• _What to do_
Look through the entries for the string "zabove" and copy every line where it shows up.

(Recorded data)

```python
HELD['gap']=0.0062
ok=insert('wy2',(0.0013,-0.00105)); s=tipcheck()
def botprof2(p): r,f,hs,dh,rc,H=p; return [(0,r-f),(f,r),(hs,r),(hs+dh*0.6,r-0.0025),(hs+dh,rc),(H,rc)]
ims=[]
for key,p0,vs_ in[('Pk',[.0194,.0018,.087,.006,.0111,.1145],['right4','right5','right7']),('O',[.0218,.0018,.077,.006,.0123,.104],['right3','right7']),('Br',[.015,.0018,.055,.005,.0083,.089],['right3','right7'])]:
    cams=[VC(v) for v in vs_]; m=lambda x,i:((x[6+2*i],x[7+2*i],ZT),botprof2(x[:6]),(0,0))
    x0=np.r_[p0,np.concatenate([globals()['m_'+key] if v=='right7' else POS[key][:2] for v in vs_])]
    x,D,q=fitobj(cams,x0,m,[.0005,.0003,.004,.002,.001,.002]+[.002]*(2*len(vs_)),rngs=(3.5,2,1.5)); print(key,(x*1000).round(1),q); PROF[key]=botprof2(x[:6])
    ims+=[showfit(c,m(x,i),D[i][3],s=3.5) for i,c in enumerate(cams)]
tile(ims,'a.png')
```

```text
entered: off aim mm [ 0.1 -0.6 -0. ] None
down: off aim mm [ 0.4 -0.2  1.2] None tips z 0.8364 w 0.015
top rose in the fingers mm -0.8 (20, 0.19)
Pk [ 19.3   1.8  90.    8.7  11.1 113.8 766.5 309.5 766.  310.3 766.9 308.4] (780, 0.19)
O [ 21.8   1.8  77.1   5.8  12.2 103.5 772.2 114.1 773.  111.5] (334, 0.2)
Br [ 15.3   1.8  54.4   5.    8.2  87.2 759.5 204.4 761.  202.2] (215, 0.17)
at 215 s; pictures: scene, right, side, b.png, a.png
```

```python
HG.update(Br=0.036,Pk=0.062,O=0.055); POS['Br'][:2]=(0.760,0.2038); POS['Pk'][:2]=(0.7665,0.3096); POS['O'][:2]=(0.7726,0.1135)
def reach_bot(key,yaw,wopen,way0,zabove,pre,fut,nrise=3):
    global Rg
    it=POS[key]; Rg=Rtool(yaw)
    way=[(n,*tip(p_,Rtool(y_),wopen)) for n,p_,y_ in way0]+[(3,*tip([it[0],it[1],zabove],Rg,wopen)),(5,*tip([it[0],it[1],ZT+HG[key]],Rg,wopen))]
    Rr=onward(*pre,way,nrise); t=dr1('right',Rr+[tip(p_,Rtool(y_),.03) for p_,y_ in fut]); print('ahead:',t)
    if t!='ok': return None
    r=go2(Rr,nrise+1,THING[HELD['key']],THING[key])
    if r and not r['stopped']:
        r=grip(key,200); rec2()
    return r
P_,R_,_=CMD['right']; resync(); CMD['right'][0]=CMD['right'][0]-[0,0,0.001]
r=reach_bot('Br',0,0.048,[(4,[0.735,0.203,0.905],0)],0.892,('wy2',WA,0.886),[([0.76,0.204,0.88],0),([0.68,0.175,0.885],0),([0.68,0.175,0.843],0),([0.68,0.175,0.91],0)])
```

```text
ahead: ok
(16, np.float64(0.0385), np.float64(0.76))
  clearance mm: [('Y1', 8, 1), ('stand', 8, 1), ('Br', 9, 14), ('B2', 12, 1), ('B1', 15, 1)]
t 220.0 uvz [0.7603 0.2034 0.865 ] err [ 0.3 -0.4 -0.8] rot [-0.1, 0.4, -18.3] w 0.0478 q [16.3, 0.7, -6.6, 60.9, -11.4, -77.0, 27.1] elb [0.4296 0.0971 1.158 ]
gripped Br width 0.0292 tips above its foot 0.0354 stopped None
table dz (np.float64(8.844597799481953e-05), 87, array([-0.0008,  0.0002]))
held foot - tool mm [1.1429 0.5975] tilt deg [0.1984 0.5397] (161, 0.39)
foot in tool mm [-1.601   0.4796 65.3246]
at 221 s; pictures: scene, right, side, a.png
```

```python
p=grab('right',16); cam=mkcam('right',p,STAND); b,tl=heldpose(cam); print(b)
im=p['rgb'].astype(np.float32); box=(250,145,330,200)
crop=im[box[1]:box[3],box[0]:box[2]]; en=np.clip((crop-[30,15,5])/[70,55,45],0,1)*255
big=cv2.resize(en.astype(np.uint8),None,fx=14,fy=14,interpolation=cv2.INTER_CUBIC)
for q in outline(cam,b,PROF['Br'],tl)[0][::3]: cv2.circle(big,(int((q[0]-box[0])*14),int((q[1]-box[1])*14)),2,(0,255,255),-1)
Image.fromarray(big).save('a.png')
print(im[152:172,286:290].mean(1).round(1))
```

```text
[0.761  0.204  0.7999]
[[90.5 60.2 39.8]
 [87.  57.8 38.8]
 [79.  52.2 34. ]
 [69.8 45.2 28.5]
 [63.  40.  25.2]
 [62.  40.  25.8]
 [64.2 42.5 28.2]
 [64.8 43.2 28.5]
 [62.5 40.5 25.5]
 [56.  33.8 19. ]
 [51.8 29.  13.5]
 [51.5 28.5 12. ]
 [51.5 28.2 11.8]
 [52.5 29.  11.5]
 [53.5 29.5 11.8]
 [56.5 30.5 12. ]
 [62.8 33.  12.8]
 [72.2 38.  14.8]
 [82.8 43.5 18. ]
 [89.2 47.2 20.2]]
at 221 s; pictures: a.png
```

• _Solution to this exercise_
def reach_bot(key,yaw,wopen,way0,zabove,pre,fut,nrise=3):
    way=[(n,*tip(p_,Rtool(y_),wopen)) for n,p_,y_ in way0]+[(3,*tip([it[0],it[1],zabove],Rg,wopen)),(5,*tip([it[0],it[1],ZT+HG[key]],Rg,wopen))]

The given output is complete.